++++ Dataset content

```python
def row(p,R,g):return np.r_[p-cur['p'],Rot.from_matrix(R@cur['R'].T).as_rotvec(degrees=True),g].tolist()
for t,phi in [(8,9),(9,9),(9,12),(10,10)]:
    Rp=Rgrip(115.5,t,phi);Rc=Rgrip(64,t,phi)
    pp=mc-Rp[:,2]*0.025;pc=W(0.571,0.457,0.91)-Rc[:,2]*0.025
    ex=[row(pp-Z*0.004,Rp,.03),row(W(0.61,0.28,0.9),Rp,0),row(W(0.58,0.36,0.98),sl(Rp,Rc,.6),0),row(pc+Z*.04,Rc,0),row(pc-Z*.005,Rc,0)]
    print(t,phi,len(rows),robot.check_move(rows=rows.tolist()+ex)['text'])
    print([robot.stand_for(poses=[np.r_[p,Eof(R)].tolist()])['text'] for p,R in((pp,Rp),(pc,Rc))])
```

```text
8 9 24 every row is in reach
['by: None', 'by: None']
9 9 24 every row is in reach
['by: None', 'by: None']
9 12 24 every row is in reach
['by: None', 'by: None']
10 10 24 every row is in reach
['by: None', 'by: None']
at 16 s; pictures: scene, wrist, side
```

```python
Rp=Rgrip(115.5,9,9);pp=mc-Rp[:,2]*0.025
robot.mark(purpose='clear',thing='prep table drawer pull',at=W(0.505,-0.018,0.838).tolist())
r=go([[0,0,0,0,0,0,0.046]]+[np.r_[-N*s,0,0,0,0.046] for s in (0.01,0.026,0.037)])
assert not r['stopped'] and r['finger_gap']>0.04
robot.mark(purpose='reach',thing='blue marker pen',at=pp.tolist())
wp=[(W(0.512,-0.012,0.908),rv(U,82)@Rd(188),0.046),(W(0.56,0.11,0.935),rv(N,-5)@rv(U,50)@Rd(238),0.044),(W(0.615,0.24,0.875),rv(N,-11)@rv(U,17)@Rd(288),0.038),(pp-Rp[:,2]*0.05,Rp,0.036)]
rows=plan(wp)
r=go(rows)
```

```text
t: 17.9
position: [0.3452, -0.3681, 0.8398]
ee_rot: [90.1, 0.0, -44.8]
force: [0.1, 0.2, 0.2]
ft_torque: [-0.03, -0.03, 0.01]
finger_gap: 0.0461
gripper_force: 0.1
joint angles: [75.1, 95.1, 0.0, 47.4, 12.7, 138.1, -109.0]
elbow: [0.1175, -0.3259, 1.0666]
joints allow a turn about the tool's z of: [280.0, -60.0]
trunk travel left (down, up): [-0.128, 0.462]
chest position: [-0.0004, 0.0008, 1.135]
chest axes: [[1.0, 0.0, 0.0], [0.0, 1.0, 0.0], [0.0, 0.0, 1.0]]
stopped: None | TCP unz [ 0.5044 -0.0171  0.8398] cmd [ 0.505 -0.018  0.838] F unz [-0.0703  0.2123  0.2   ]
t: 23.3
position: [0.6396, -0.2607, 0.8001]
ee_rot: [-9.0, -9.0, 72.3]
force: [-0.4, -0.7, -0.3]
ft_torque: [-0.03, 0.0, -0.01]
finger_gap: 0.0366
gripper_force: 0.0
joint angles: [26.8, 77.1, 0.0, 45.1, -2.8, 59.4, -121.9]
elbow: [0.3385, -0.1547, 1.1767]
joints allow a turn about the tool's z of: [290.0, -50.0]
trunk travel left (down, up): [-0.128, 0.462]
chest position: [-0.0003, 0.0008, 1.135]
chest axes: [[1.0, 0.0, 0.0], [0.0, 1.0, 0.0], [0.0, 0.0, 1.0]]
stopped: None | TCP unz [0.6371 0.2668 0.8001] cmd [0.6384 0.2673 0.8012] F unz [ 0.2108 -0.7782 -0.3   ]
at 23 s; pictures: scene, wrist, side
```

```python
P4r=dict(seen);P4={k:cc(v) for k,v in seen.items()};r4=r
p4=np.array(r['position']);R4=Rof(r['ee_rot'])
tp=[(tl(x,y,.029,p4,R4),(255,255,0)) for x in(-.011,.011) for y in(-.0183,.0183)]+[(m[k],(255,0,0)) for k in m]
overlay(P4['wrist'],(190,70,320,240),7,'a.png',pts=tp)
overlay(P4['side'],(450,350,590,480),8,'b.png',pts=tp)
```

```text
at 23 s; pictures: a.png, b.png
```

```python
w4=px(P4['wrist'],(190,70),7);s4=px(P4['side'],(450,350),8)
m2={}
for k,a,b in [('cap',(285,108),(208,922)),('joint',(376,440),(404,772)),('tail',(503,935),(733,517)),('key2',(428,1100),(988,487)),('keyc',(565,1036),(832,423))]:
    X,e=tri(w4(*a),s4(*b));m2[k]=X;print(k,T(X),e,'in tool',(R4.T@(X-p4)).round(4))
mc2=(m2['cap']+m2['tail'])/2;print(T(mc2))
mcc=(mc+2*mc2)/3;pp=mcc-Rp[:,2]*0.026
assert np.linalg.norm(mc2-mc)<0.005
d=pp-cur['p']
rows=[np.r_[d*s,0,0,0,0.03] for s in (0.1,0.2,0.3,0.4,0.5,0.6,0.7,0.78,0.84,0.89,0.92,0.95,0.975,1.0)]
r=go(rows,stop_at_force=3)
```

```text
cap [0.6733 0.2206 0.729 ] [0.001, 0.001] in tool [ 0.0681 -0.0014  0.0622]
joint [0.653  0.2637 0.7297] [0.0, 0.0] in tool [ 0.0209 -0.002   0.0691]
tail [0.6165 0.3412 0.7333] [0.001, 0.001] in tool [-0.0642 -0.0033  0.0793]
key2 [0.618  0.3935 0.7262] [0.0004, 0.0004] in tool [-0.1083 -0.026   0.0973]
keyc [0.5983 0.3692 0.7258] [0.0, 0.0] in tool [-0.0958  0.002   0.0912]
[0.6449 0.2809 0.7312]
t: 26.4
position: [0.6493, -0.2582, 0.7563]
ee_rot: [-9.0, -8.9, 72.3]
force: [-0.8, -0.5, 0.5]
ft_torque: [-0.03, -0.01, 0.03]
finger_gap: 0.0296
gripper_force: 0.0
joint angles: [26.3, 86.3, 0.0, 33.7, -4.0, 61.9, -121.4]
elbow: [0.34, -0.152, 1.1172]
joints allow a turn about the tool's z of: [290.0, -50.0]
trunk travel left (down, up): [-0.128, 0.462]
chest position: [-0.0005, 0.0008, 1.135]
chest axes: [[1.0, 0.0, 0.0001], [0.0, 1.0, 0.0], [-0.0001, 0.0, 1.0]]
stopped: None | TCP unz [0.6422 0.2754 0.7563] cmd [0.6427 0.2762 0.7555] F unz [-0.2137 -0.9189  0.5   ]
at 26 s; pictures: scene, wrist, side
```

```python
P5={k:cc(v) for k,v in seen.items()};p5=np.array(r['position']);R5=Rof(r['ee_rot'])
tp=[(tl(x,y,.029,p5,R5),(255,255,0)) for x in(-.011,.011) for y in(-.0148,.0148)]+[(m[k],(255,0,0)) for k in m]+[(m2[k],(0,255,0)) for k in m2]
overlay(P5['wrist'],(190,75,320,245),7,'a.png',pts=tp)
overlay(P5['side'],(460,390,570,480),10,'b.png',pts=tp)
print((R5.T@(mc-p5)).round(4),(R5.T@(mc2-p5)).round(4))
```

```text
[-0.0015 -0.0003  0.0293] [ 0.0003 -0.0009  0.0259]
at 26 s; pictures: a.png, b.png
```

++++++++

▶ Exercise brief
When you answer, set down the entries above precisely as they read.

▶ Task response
```python
def row(p,R,g):return np.r_[p-cur['p'],Rot.from_matrix(R@cur['R'].T).as_rotvec(degrees=True),g].tolist()
for t,phi in [(8,9),(9,9),(9,12),(10,10)]:
    Rp=Rgrip(115.5,t,phi);Rc=Rgrip(64,t,phi)
    pp=mc-Rp[:,2]*0.025;pc=W(0.571,0.457,0.91)-Rc[:,2]*0.025
    ex=[row(pp-Z*0.004,Rp,.03),row(W(0.61,0.28,0.9),Rp,0),row(W(0.58,0.36,0.98),sl(Rp,Rc,.6),0),row(pc+Z*.04,Rc,0),row(pc-Z*.005,Rc,0)]
    print(t,phi,len(rows),robot.check_move(rows=rows.tolist()+ex)['text'])
    print([robot.stand_for(poses=[np.r_[p,Eof(R)].tolist()])['text'] for p,R in((pp,Rp),(pc,Rc))])
```

```text
8 9 24 every row is in reach
['by: None', 'by: None']
9 9 24 every row is in reach
['by: None', 'by: None']
9 12 24 every row is in reach
['by: None', 'by: None']
10 10 24 every row is in reach
['by: None', 'by: None']
at 16 s; pictures: scene, wrist, side
```

```python
Rp=Rgrip(115.5,9,9);pp=mc-Rp[:,2]*0.025
robot.mark(purpose='clear',thing='prep table drawer pull',at=W(0.505,-0.018,0.838).tolist())
r=go([[0,0,0,0,0,0,0.046]]+[np.r_[-N*s,0,0,0,0.046] for s in (0.01,0.026,0.037)])
assert not r['stopped'] and r['finger_gap']>0.04
robot.mark(purpose='reach',thing='blue marker pen',at=pp.tolist())
wp=[(W(0.512,-0.012,0.908),rv(U,82)@Rd(188),0.046),(W(0.56,0.11,0.935),rv(N,-5)@rv(U,50)@Rd(238),0.044),(W(0.615,0.24,0.875),rv(N,-11)@rv(U,17)@Rd(288),0.038),(pp-Rp[:,2]*0.05,Rp,0.036)]
rows=plan(wp)
r=go(rows)
```

```text
t: 17.9
position: [0.3452, -0.3681, 0.8398]
ee_rot: [90.1, 0.0, -44.8]
force: [0.1, 0.2, 0.2]
ft_torque: [-0.03, -0.03, 0.01]
finger_gap: 0.0461
gripper_force: 0.1
joint angles: [75.1, 95.1, 0.0, 47.4, 12.7, 138.1, -109.0]
elbow: [0.1175, -0.3259, 1.0666]
joints allow a turn about the tool's z of: [280.0, -60.0]
trunk travel left (down, up): [-0.128, 0.462]
chest position: [-0.0004, 0.0008, 1.135]
chest axes: [[1.0, 0.0, 0.0], [0.0, 1.0, 0.0], [0.0, 0.0, 1.0]]
stopped: None | TCP unz [ 0.5044 -0.0171  0.8398] cmd [ 0.505 -0.018  0.838] F unz [-0.0703  0.2123  0.2   ]
t: 23.3
position: [0.6396, -0.2607, 0.8001]
ee_rot: [-9.0, -9.0, 72.3]
force: [-0.4, -0.7, -0.3]
ft_torque: [-0.03, 0.0, -0.01]
finger_gap: 0.0366
gripper_force: 0.0
joint angles: [26.8, 77.1, 0.0, 45.1, -2.8, 59.4, -121.9]
elbow: [0.3385, -0.1547, 1.1767]
joints allow a turn about the tool's z of: [290.0, -50.0]
trunk travel left (down, up): [-0.128, 0.462]
chest position: [-0.0003, 0.0008, 1.135]
chest axes: [[1.0, 0.0, 0.0], [0.0, 1.0, 0.0], [0.0, 0.0, 1.0]]
stopped: None | TCP unz [0.6371 0.2668 0.8001] cmd [0.6384 0.2673 0.8012] F unz [ 0.2108 -0.7782 -0.3   ]
at 23 s; pictures: scene, wrist, side
```

```python
P4r=dict(seen);P4={k:cc(v) for k,v in seen.items()};r4=r
p4=np.array(r['position']);R4=Rof(r['ee_rot'])
tp=[(tl(x,y,.029,p4,R4),(255,255,0)) for x in(-.011,.011) for y in(-.0183,.0183)]+[(m[k],(255,0,0)) for k in m]
overlay(P4['wrist'],(190,70,320,240),7,'a.png',pts=tp)
overlay(P4['side'],(450,350,590,480),8,'b.png',pts=tp)
```

```text
at 23 s; pictures: a.png, b.png
```

```python
w4=px(P4['wrist'],(190,70),7);s4=px(P4['side'],(450,350),8)
m2={}
for k,a,b in [('cap',(285,108),(208,922)),('joint',(376,440),(404,772)),('tail',(503,935),(733,517)),('key2',(428,1100),(988,487)),('keyc',(565,1036),(832,423))]:
    X,e=tri(w4(*a),s4(*b));m2[k]=X;print(k,T(X),e,'in tool',(R4.T@(X-p4)).round(4))
mc2=(m2['cap']+m2['tail'])/2;print(T(mc2))
mcc=(mc+2*mc2)/3;pp=mcc-Rp[:,2]*0.026
assert np.linalg.norm(mc2-mc)<0.005
d=pp-cur['p']
rows=[np.r_[d*s,0,0,0,0.03] for s in (0.1,0.2,0.3,0.4,0.5,0.6,0.7,0.78,0.84,0.89,0.92,0.95,0.975,1.0)]
r=go(rows,stop_at_force=3)
```

```text
cap [0.6733 0.2206 0.729 ] [0.001, 0.001] in tool [ 0.0681 -0.0014  0.0622]
joint [0.653  0.2637 0.7297] [0.0, 0.0] in tool [ 0.0209 -0.002   0.0691]
tail [0.6165 0.3412 0.7333] [0.001, 0.001] in tool [-0.0642 -0.0033  0.0793]
key2 [0.618  0.3935 0.7262] [0.0004, 0.0004] in tool [-0.1083 -0.026   0.0973]
keyc [0.5983 0.3692 0.7258] [0.0, 0.0] in tool [-0.0958  0.002   0.0912]
[0.6449 0.2809 0.7312]
t: 26.4
position: [0.6493, -0.2582, 0.7563]
ee_rot: [-9.0, -8.9, 72.3]
force: [-0.8, -0.5, 0.5]
ft_torque: [-0.03, -0.01, 0.03]
finger_gap: 0.0296
gripper_force: 0.0
joint angles: [26.3, 86.3, 0.0, 33.7, -4.0, 61.9, -121.4]
elbow: [0.34, -0.152, 1.1172]
joints allow a turn about the tool's z of: [290.0, -50.0]
trunk travel left (down, up): [-0.128, 0.462]
chest position: [-0.0005, 0.0008, 1.135]
chest axes: [[1.0, 0.0, 0.0001], [0.0, 1.0, 0.0], [-0.0001, 0.0, 1.0]]
stopped: None | TCP unz [0.6422 0.2754 0.7563] cmd [0.6427 0.2762 0.7555] F unz [-0.2137 -0.9189  0.5   ]
at 26 s; pictures: scene, wrist, side
```

```python
P5={k:cc(v) for k,v in seen.items()};p5=np.array(r['position']);R5=Rof(r['ee_rot'])
tp=[(tl(x,y,.029,p5,R5),(255,255,0)) for x in(-.011,.011) for y in(-.0148,.0148)]+[(m[k],(255,0,0)) for k in m]+[(m2[k],(0,255,0)) for k in m2]
overlay(P5['wrist'],(190,75,320,245),7,'a.png',pts=tp)
overlay(P5['side'],(460,390,570,480),10,'b.png',pts=tp)
print((R5.T@(mc-p5)).round(4),(R5.T@(mc2-p5)).round(4))
```

```text
[-0.0015 -0.0003  0.0293] [ 0.0003 -0.0009  0.0259]
at 26 s; pictures: a.png, b.png
```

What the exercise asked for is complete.